Y mientras tendía la mano en espera de que le devolvieran su labor, el señor Lorry le preguntó, mirándolo con fijeza:

—¿No os acordáis de mí, señor Manette?

El zapato cayó al suelo, en tanto que el pobre zapatero miraba al que le preguntaba.

—¿No recordáis tampoco a este hombre, señor Manette? —preguntó el señor Lorry, apoyando la mano en el brazo de Defarge.

—Miradlo bien. Miradme también. ¿No vuelven a vuestra memoria las imágenes de los que fueron vuestro antiguo banquero y vuestro criado, ni recordáis vuestros antiguos negocios, señor Manette?

El cautivo de tantos años miró fijamente al señor Lorry a Defarge y sus ojos dejaron asomar algunos destellos de la antigua inteligencia, pero quedaron pronto nublados.

Y eso ocurrió nuevamente cuando los ojos del desgraciado se fijaron en el hermoso rostro de la joven que, deslizándose junto a la pared avanzaba tendiéndole las manos, en su deseo de estrechar contra su pecho aquella cabeza de espectro.

Pero nuevamente quedó apagado el destello de inteligencia. Dando un suspiro, el zapatero reanudó su labor.

—¿Lo habéis reconocido, caballero? —preguntó Defarge en voz baja.

—Sí, por un momento. Al principio no lo creí posible, mas luego, por un instante, he reconocido perfectamente el rostro que tan familiar me fue. Pero retirémonos un poco.

La joven, mientras tanto, se había acercado más a su padre y se situó a su lado, en tanto que él estaba absorto en su labor. Por fin, tuvo necesidad de cambiar de herramienta y al hacerlo sus ojos se fijaron en el extremo de la falda de su hija.

Entonces levantó los ojos y vio su rostro.
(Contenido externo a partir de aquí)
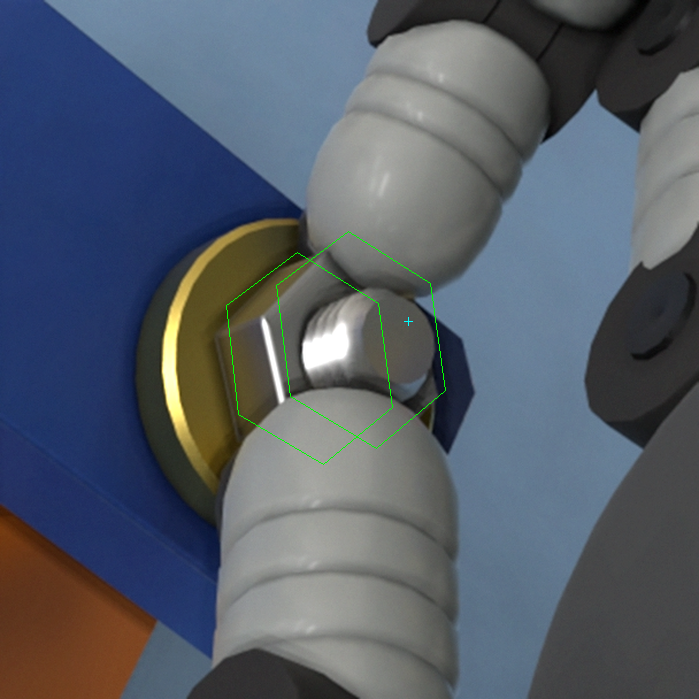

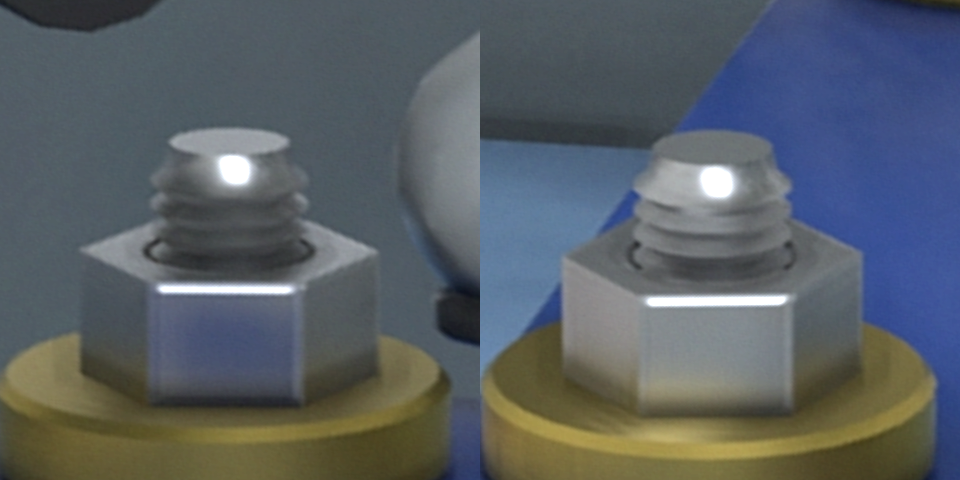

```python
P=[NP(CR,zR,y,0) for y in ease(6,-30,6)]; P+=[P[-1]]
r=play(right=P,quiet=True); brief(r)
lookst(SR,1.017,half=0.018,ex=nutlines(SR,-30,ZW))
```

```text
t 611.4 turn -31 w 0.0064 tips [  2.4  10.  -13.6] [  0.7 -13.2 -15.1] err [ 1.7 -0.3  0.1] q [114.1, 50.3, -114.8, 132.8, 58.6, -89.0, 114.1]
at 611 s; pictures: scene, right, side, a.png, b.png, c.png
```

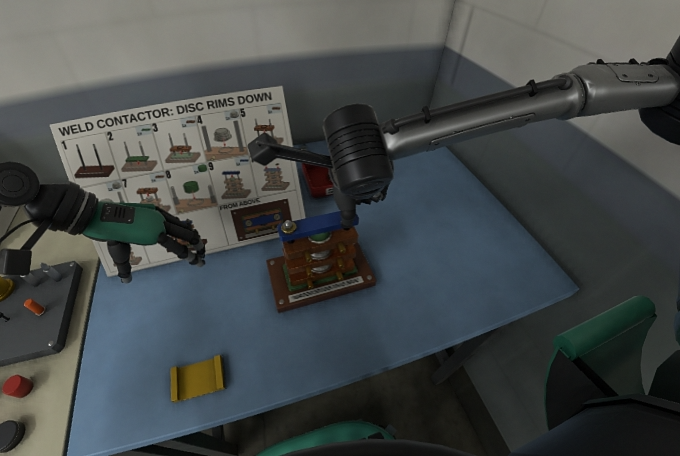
Los dos hombres se sobresaltaron, temiendo que el desgraciado pudiera herirla con su cuchilla, pero la joven les hizo seña de que permanecieran quietos y ellos la obedecieron.
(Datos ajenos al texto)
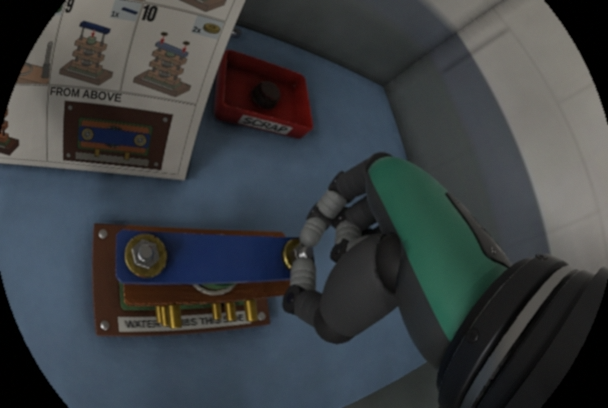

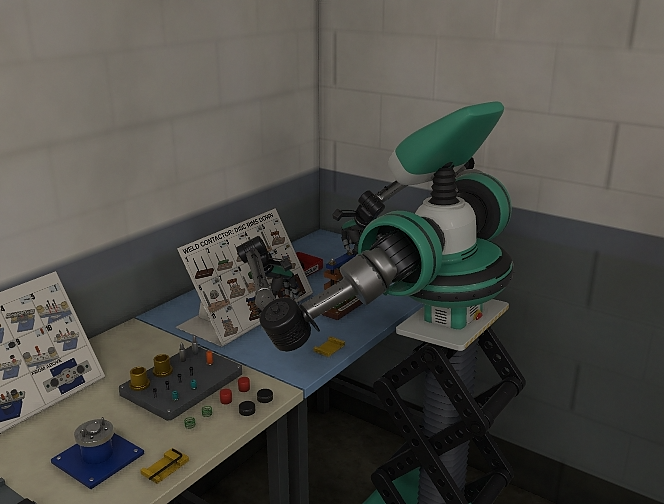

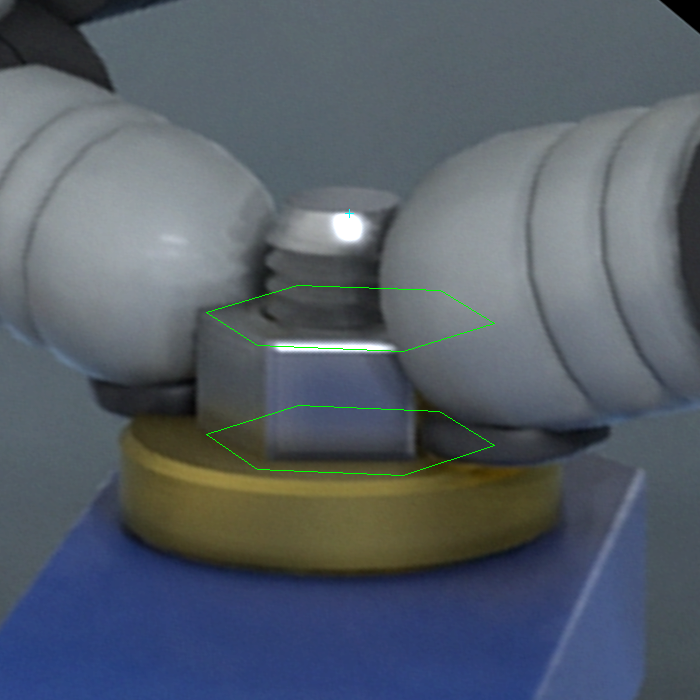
Se quedó mirándola, asustado, y pareció como si sus labios quisieran articular algunas palabras, aunque permanecieron mudos. Luego, tras unos momentos en que su respiración fue jadeante por la emoción que sentía, exclamó:

—¿Qué es esto?

La joven llevó sus propias manos a los labios, y seguidamente cruzó los brazos sobre el pecho, como si en él se apoyara la querida cabeza del anciano.

—¿No eres la hija del carcelero? —preguntó él.

—No —contestó la joven dando un suspiro.

—¿Quién sois, pues?

Sin atreverse a contestar, la joven se sentó en la banqueta, al lado de su padre, el cual retrocedió, pero ella le puso la mano sobre el brazo. Extraña conmoción se apoderó de él, y dejando a un lado la cuchilla se quedó mirando a la aparición. El dorado cabello de la joven, peinado en largos tirabuzones, caía sobre su esbelto cuello y el anciano, adelantando despacio la mano, tocó suavemente las doradas hebras, pero se apagó la luz que por un momento acababa de brillar en su inteligencia, y dando un suspiro, volvió a engolfarse en su labor.